—¿Se supone que tenía que haber alguien? —le pregunté, echándola a un lado para que no se interpusiera entre mi cuerpo y las dos puertas que remataban el recibidor.
—No, solo Frana, mi perrita. Pero…
Saqué el arma del bolsillo, solo para asegurarme de que no se atascaba, y la volví a guardar mientras, con la otra mano, me libraba de los brazos de la mujer.

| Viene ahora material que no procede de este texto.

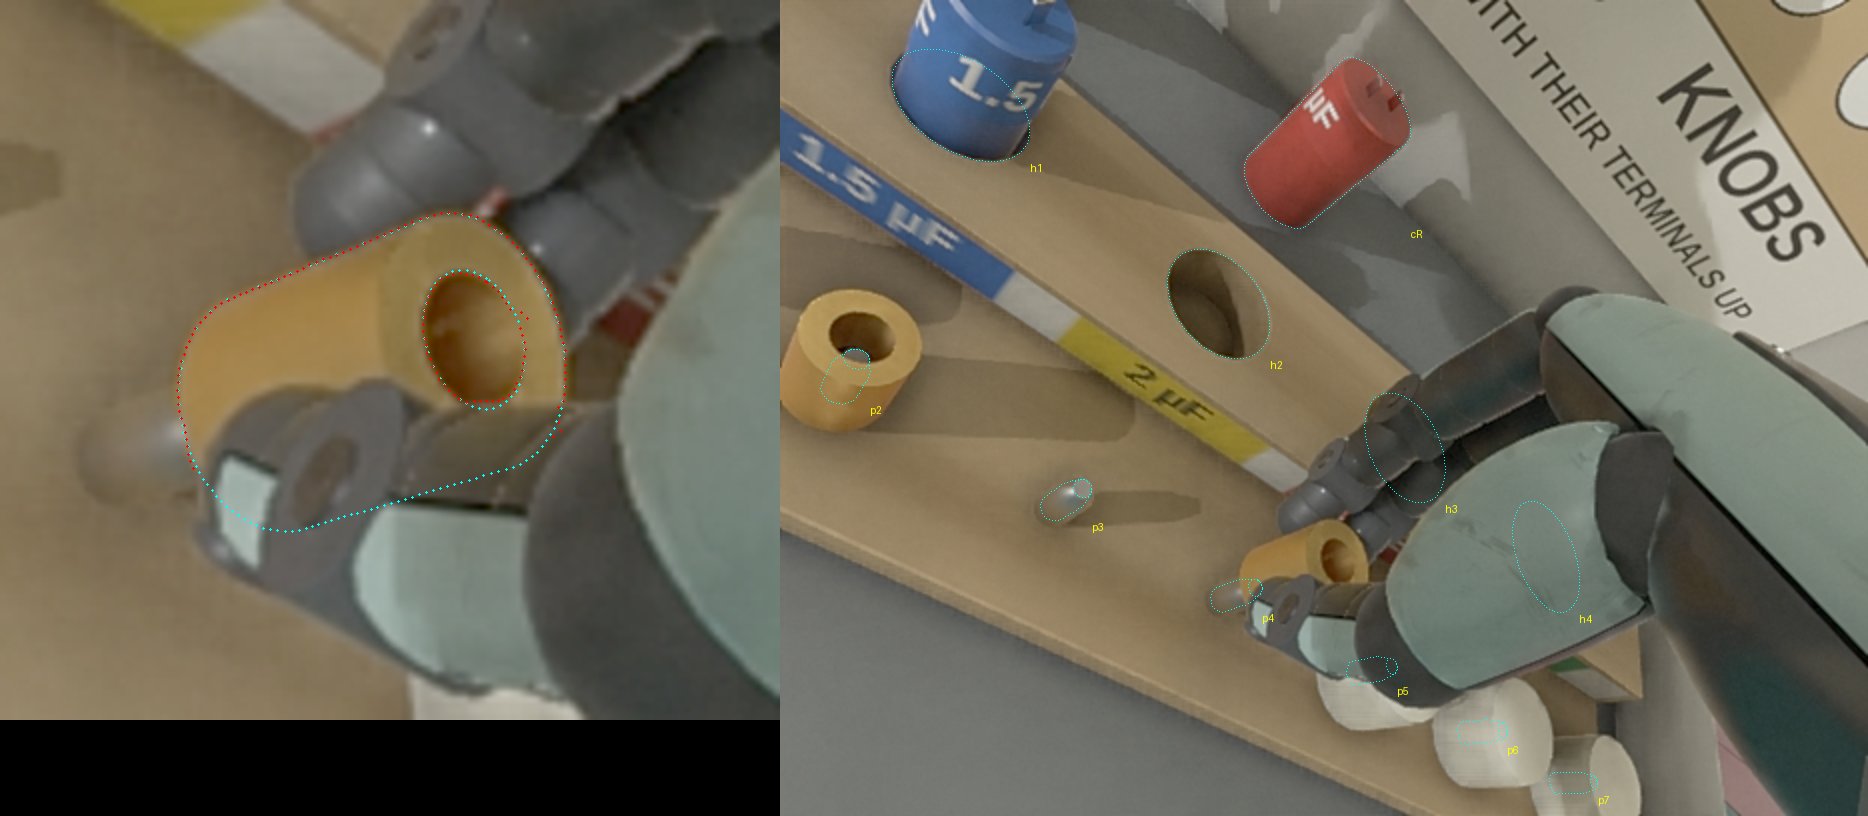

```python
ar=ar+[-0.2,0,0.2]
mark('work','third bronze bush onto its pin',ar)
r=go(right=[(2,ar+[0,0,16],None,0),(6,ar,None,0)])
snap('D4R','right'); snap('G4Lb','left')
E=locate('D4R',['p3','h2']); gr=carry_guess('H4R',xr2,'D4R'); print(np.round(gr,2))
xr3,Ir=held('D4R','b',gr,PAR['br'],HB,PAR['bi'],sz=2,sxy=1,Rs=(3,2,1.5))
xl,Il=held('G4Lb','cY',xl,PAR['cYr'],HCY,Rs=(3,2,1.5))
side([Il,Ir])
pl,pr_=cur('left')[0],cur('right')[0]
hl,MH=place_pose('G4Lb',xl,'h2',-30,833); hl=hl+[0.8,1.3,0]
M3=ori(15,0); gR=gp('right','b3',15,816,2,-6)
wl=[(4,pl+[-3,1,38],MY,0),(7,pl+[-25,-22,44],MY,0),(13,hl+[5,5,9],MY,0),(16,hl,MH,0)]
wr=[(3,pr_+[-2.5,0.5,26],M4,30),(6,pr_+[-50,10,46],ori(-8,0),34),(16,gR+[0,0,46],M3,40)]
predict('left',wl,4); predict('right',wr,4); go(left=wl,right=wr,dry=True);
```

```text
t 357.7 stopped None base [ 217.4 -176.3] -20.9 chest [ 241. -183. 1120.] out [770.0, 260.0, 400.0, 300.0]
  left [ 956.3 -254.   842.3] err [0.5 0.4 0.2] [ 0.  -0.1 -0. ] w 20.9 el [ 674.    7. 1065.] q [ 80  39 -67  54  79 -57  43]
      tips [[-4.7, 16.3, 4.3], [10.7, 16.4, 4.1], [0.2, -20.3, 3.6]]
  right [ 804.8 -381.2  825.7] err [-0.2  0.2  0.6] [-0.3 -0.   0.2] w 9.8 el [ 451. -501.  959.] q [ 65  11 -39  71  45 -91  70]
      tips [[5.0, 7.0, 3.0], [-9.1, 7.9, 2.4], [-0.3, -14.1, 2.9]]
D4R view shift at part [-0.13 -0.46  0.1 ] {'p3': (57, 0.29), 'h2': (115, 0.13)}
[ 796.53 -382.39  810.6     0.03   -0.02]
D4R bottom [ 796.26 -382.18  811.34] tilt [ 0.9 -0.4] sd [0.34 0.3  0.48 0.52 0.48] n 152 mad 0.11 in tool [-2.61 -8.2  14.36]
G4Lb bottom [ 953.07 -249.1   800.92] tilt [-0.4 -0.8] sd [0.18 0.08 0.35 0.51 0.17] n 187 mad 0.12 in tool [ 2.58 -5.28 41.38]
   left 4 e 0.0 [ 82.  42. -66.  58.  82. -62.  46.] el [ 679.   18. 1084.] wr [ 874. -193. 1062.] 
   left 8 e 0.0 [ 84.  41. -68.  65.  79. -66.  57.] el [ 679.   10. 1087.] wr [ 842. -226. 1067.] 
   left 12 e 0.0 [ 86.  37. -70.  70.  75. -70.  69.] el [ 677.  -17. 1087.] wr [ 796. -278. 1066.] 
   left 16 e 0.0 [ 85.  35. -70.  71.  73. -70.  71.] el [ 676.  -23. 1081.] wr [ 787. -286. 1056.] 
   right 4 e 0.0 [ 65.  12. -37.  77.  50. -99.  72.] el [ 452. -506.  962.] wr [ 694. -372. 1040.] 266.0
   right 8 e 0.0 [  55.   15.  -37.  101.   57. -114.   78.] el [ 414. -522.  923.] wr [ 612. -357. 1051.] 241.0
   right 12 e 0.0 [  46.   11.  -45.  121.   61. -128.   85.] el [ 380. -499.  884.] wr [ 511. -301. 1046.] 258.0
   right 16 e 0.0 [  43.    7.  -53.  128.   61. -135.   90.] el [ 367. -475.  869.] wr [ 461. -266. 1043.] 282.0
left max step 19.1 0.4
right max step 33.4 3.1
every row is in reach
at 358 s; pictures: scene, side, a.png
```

—Quédate aquí. Voy a ver si tienes compañía.
Mientras me acercaba a la puerta más cercana, resonó en mi interior una voz que tenía ya siete años —la de Lew Maher— y me decía: «Sabe disparar y está sencillamente loco. No le frena nada como la imaginación, o el miedo a las consecuencias».
Accioné el pomo de la primera puerta con la mano izquierda. La abrí de una patada con el pie izquierdo.
No pasó nada.
Pasé una mano por el marco de la puerta, encontré el interruptor, encendí la luz.
Una sala de estar, todo en orden.
A través de una puerta abierta en el extremo opuesto de la sala nos llegaban los ladridos ahogados de Frana. Ahora sonaban más altos y nerviosos. Me acerqué a la puerta. Lo que alcanzaba a ver de la habitación siguiente, con la luz que llegaba desde allí, parecía vacío y tranquillo. Entré y encendí la luz.
La voz del perro llegaba desde el otro lado de una puerta cerrada. Me acerqué a ella y la abrí de un tirón. Un perro oscuro de piel acolchada saltó y quiso morderme la pierna. Lo agarré por la parte más gruesa del pellejo y lo levanté, aunque no dejó de retorcerse y gruñir. Le dio la luz. Era morado. ¡Morado como un grano de uva! ¡Teñido de morado!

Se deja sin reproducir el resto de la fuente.